Papadimitriou, M., & Psilaki, V. (2020). Book review. Oliveira-Monte, Emanuelle K. F. (2018). Barack Obama is Brazilian: (Re)Signifying Race Relations in Contemporary Brazil. New York: Palgrave Macmillan. The European Journal of Humour Research, 8(1), 141–146. Retrieved from https://europeanjournalofhumour.org/ejhr/article/view/348

Abstract

Barack Obama is Brazilian by Emanuelle Oliveira-Monte suggests an interesting and original attempt to highlight the interconnections between political humour, race and gender, a stimulating area of study in humour research. The book explores the ways Brazilian media portrayed the former US president with a specific focus on political cartoons and internet memes. The election of an African-American president to the office of the most powerful country of the world had a tremendous impact on the collective unconscious of the African Diaspora worldwide and especially in Brazil; it also led some analysts to postulate that the US was entering a new post-racial era. President Barack Obama emerged as an open sign, as a symbol of hope and change not only in the US but also globally.
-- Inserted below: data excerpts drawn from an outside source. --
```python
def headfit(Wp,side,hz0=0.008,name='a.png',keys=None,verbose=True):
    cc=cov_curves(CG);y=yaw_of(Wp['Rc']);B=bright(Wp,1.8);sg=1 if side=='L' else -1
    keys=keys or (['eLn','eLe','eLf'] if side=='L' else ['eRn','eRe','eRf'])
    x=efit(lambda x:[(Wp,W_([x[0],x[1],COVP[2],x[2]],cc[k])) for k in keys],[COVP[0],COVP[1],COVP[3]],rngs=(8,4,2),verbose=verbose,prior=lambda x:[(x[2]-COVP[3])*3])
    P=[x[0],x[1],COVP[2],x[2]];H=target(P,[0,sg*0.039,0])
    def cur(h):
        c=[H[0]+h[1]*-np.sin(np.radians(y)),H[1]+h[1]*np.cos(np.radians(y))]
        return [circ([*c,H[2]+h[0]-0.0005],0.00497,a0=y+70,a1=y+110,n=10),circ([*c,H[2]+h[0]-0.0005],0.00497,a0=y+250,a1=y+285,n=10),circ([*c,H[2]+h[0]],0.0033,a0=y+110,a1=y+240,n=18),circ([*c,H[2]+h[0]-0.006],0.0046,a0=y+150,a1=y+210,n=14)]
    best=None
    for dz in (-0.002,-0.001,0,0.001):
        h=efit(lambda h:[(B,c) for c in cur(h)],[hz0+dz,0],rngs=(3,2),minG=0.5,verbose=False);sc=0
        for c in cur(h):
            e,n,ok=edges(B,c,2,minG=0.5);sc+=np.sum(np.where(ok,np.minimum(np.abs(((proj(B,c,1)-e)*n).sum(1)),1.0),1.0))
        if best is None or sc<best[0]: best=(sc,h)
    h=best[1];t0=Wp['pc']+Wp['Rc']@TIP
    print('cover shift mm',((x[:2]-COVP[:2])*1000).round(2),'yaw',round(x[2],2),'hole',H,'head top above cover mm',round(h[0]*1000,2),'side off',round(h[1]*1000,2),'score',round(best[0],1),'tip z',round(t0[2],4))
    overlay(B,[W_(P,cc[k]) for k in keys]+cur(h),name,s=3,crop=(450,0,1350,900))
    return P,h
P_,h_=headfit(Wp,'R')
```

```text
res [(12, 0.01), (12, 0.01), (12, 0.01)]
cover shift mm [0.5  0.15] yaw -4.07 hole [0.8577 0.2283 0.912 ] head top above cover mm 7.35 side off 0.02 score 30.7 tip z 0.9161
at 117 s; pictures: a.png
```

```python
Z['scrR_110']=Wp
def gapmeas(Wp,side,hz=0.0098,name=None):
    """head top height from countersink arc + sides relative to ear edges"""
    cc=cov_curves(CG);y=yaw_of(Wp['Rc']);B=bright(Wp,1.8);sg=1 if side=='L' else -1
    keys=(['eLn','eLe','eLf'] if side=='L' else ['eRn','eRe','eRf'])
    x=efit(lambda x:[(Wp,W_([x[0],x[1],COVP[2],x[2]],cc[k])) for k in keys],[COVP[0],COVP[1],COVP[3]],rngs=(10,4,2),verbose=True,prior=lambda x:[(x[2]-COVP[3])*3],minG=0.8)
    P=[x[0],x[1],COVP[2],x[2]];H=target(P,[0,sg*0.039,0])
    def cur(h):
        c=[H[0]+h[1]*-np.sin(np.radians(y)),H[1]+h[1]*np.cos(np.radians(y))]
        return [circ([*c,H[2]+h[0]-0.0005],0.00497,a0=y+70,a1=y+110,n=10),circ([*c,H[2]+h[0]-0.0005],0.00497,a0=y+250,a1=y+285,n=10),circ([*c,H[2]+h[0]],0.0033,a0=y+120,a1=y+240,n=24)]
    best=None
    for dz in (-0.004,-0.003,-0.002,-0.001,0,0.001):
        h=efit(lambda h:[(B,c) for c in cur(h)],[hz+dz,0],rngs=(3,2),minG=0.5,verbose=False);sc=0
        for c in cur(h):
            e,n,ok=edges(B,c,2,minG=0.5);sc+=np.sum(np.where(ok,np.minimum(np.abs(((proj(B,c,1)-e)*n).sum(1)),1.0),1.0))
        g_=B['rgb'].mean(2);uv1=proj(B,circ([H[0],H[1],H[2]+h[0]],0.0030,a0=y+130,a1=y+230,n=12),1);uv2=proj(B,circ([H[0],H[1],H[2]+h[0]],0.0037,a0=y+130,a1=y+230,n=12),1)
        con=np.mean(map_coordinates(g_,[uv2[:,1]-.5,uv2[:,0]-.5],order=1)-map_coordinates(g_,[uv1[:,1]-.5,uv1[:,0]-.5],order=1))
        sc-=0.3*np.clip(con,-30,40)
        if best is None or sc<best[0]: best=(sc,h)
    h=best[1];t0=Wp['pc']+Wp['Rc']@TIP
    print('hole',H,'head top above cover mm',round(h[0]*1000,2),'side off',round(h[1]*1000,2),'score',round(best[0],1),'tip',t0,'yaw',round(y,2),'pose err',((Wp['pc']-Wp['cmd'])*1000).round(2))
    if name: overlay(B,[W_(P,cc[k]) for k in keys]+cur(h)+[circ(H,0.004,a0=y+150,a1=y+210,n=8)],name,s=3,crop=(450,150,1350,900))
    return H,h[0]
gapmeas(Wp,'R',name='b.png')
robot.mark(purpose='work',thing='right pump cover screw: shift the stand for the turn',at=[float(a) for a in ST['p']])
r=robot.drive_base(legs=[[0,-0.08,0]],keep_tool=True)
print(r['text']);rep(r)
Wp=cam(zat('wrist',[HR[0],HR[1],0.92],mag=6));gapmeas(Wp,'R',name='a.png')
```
This provocative monograph, an interdisciplinary study on comparative race relations, analyses Obama’s shifting portrayals and investigates how the election of the first black US president complicates Brazilians’ own racial discourses. The main question, around which the whole book is articulated, has to do with the meaning of Obama’s victory to Brazil, a country in which almost 54% of the population is of African origin. Did Obama’s victory eventually confirm or challenge Brazil’s racial relations imaginary?